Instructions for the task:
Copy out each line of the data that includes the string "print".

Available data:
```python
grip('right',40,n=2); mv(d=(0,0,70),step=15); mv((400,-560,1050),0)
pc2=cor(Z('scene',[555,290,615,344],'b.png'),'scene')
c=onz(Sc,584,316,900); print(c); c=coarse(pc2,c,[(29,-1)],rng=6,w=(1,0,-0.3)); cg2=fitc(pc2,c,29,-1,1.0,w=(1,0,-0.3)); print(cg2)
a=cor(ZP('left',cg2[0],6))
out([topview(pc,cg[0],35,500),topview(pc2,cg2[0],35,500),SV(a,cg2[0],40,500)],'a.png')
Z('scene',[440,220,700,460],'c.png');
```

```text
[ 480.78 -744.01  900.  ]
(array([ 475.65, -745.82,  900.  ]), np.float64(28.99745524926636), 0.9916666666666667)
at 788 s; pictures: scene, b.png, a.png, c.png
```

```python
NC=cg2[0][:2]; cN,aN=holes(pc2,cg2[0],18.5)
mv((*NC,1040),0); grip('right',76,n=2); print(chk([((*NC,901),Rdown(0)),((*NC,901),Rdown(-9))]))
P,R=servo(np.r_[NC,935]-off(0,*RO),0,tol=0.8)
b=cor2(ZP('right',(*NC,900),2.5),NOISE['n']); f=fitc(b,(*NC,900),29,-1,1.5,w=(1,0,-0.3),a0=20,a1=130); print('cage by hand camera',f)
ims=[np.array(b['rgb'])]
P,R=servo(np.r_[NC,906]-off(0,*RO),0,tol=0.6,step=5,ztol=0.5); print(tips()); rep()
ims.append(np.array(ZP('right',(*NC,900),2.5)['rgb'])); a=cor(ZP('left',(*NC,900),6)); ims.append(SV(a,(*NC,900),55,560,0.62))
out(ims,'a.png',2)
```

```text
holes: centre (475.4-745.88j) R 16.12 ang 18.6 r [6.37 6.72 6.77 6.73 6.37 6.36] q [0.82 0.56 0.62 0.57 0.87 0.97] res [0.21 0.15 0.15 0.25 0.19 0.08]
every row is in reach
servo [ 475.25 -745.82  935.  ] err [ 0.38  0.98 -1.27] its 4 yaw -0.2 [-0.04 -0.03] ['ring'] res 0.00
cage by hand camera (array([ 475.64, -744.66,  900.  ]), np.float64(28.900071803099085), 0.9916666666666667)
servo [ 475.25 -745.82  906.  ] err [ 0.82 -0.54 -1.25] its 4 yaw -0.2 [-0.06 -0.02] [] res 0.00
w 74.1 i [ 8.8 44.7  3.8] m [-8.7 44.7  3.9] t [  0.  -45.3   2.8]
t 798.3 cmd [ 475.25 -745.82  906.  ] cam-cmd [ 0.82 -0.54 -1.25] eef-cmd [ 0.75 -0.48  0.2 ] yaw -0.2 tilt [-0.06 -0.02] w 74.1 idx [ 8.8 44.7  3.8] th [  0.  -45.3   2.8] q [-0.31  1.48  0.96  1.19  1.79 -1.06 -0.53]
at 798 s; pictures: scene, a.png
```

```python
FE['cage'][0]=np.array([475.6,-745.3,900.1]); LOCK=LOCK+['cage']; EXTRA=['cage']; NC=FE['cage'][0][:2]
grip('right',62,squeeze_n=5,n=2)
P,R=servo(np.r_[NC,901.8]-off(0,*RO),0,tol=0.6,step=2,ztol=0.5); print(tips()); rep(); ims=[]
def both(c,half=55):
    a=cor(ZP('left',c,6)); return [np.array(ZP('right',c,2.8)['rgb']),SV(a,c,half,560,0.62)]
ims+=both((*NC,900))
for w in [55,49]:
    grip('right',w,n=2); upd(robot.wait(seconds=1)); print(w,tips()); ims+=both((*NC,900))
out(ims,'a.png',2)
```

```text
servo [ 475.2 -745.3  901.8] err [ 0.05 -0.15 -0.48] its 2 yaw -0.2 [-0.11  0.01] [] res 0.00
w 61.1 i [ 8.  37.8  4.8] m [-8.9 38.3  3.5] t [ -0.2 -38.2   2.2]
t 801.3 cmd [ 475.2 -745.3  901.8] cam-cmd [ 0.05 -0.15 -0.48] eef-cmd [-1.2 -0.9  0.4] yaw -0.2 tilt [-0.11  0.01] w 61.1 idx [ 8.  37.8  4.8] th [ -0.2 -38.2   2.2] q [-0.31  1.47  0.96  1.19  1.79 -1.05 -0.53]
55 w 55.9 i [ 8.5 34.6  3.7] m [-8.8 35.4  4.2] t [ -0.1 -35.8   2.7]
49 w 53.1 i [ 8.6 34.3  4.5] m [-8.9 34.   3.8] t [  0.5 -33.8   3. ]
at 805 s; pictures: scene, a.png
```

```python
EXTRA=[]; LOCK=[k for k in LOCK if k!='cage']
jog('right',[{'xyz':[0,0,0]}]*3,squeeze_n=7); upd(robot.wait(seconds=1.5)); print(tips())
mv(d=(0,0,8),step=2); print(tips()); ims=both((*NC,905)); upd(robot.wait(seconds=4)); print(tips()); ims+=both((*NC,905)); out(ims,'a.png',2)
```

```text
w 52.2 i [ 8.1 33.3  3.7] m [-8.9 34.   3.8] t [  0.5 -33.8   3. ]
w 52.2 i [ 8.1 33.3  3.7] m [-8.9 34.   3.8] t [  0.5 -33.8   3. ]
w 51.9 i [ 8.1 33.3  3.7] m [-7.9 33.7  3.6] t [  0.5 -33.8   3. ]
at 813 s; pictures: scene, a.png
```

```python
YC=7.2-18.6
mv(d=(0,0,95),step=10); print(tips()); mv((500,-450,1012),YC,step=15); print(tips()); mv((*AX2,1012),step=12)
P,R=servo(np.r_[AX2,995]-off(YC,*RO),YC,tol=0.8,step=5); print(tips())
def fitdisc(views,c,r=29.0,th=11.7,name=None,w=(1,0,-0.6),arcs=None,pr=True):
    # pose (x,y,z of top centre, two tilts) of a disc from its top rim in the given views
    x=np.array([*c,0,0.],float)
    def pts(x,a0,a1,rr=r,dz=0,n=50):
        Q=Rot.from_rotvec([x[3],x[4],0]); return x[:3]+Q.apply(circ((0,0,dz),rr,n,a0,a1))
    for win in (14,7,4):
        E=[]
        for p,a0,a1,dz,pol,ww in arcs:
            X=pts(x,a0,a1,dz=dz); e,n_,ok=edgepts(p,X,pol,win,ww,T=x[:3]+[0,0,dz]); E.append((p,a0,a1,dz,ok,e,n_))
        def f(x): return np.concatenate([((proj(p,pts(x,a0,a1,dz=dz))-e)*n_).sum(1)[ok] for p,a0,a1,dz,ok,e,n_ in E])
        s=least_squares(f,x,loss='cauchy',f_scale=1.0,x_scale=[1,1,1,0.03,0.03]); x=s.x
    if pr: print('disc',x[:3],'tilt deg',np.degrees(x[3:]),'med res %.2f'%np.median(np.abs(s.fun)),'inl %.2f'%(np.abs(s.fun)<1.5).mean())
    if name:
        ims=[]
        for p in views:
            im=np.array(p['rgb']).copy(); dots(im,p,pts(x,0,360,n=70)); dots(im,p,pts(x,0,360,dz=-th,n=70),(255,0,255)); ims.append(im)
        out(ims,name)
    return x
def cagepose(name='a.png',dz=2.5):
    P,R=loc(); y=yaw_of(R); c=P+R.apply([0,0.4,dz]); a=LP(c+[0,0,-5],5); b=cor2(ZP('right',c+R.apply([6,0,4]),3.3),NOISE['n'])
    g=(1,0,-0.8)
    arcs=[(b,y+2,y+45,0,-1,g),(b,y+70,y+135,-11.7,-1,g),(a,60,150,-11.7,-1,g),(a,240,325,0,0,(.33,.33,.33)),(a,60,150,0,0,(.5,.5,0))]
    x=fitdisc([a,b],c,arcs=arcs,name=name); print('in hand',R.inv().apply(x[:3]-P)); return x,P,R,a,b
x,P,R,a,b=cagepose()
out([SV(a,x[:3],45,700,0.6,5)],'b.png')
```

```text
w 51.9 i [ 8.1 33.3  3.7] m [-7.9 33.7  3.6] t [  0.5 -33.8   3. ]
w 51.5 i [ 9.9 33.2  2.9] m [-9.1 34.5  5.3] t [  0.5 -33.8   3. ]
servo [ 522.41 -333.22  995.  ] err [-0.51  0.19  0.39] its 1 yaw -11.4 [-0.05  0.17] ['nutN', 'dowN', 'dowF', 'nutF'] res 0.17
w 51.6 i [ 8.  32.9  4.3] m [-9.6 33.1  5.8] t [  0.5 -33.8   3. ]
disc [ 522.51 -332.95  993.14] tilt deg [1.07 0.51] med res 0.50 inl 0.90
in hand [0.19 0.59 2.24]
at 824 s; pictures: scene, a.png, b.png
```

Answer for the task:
c=onz(Sc,584,316,900); print(c); c=coarse(pc2,c,[(29,-1)],rng=6,w=(1,0,-0.3)); cg2=fitc(pc2,c,29,-1,1.0,w=(1,0,-0.3)); print(cg2)
mv((*NC,1040),0); grip('right',76,n=2); print(chk([((*NC,901),Rdown(0)),((*NC,901),Rdown(-9))]))
b=cor2(ZP('right',(*NC,900),2.5),NOISE['n']); f=fitc(b,(*NC,900),29,-1,1.5,w=(1,0,-0.3),a0=20,a1=130); print('cage by hand camera',f)
P,R=servo(np.r_[NC,906]-off(0,*RO),0,tol=0.6,step=5,ztol=0.5); print(tips()); rep()
P,R=servo(np.r_[NC,901.8]-off(0,*RO),0,tol=0.6,step=2,ztol=0.5); print(tips()); rep(); ims=[]
    grip('right',w,n=2); upd(robot.wait(seconds=1)); print(w,tips()); ims+=both((*NC,900))
jog('right',[{'xyz':[0,0,0]}]*3,squeeze_n=7); upd(robot.wait(seconds=1.5)); print(tips())
mv(d=(0,0,8),step=2); print(tips()); ims=both((*NC,905)); upd(robot.wait(seconds=4)); print(tips()); ims+=both((*NC,905)); out(ims,'a.png',2)
mv(d=(0,0,95),step=10); print(tips()); mv((500,-450,1012),YC,step=15); print(tips()); mv((*AX2,1012),step=12)
P,R=servo(np.r_[AX2,995]-off(YC,*RO),YC,tol=0.8,step=5); print(tips())
    if pr: print('disc',x[:3],'tilt deg',np.degrees(x[3:]),'med res %.2f'%np.median(np.abs(s.fun)),'inl %.2f'%(np.abs(s.fun)<1.5).mean())
    x=fitdisc([a,b],c,arcs=arcs,name=name); print('in hand',R.inv().apply(x[:3]-P)); return x,P,R,a,b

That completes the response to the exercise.